El Salvador.  When he was a child, he dreamt of coming to the U.S. and making a lot of money so he could return to his country as an “important person.”  While he was still close to his best friend from childhood, it was easy to remain connected to his roots, but after his death, Lito started to see the world in a whole different light.  Suddenly, moving back to El Salvador was no longer an option; he had become too accustomed to the “safe” lifestyle that the U.S. offered.  He became friends with people from different backgrounds, built a career and a life in San Francisco.  Throughout our interview, Lito spoke of El Salvador as “my country,” but when I asked him whether he had any intention on returning to his homeland he said, without hesitation: “I never thought about it.

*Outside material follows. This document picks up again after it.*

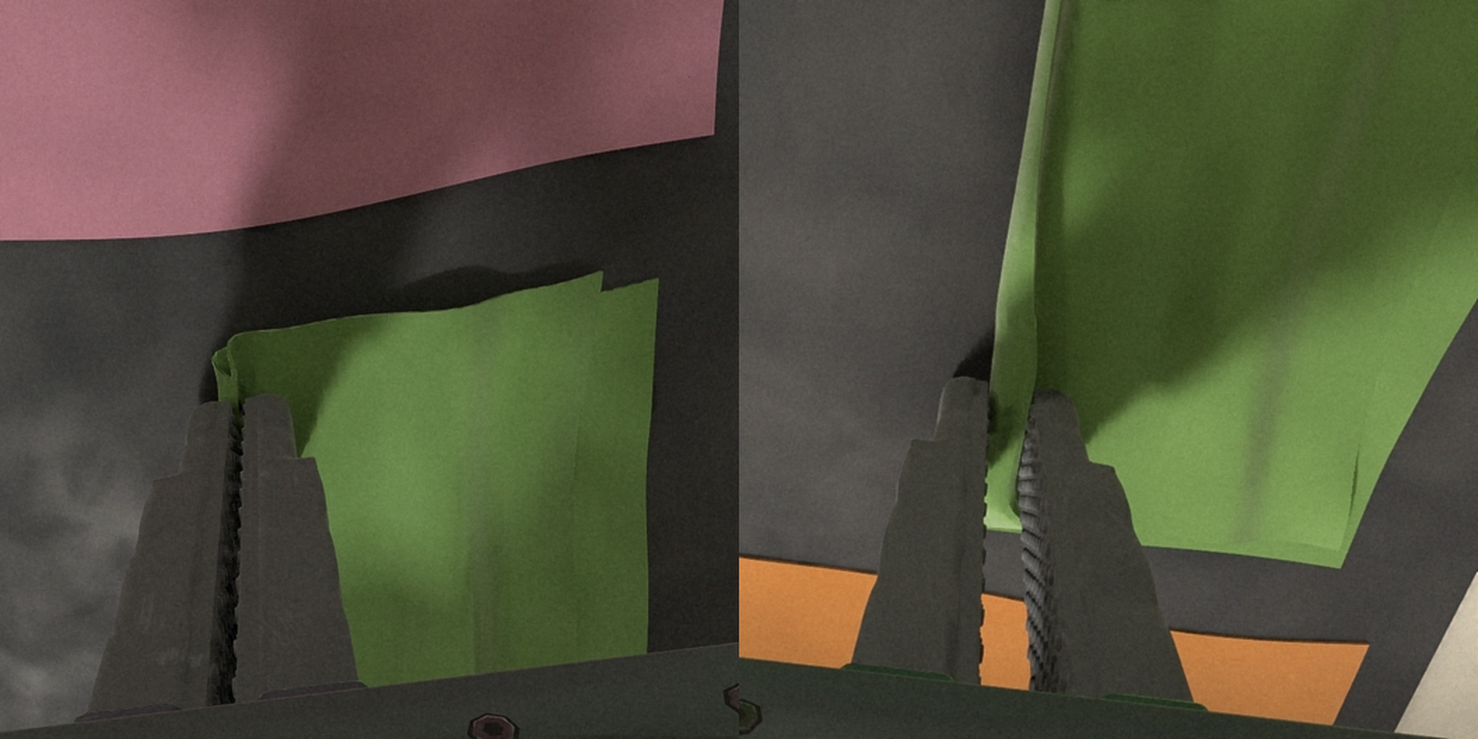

I feel like I was born and raised in San Francisco so I like San Francisco and I plan to stay here.”  Although he did not move to the U.S. until he was a teenager, as with many immigrants who move here at that age, Lito felt as if he did most of his growing up here because that is when he made the transition from childhood to adulthood.  In addition, that is also the time when he became aware of the corruption and violence that was going on in his country, from an outsider’s prospective.  His dream is no longer to return home, but to build a life here.  When asked whether he thought that he could have a good future if he went back to El Salvador, Lito responded: “For work and make money, it’s the U.S.  To go back in my country and make the same kind of money I’m making over here it would never happen.”  After working in the U.S. and getting used to earning so much, he felt that, financially, he could never make a living in El Salvador.  The American Dream he so imagined for most of his life has been replaced by the one that all U.S. citizens know well.  He wants a steady job with benefits so he can support his future family, his “American” family.  Although the idea of moving back to El Salvador seem unrealistic for Lito, he hopes that one day his people can find peace, but he will be at a safe distance when that happens.

Work Cited

Menjívar, Cecilia, and Néstor Rodriguez. When States Kill: Latin America, the U.S., and Technologies of Terror. Austin: University of Texas, 2005. Print.
Coutin, Susan.  “The Odyssey Of Salvadoran Asylum Seekers.”  NACLA Report On The Americas 57.6 (2004): 38.  Web. 6 December 2013.
Wright, Mathew.  “Diversity and the Imagined Community: Immigrant Diversity and Conceptions of National Identity.” Cambridge: Harvard University, 2005. Web.  6 December 2013.
Deaux, Kay.  “An Immigrant Frame for American Identity.” New York: New York University, 2011.  Print.

Interview

Me: When did you move to the U.S.?

Lito: Back in 1987

Me: Can you describe what your hometown was like when you were living in El Salvador? Was it like a big city a small town?

Lito: We grew in a small town and after that we moved to the big city. I lived there for a few years like 3 years and then I moved to California.

Me: Ok. Do you have a big family small family?

Lito: My family is like 9 total 7 kids and my dad and my mom

Me: Ok.  When you moved here to the U.S. did you move here with your family or by yourself?

Lito: All my brothers and my sisters moved away one by one.  I was the very last one in ‘87

Me: Oh ok and how old were you moved here?

Lito: I was between like 14, 13, 15

Me: So early, early teenage years umm now when you moved here were you legal did you move with papers?

Lito: No I just came as an immigrant through mexico

Me: Ok, how does that work? Like when you are trying to leave el Salvador. Which way did you take? Did you know somebody or did you know other people that had moved here first and they showed you the way?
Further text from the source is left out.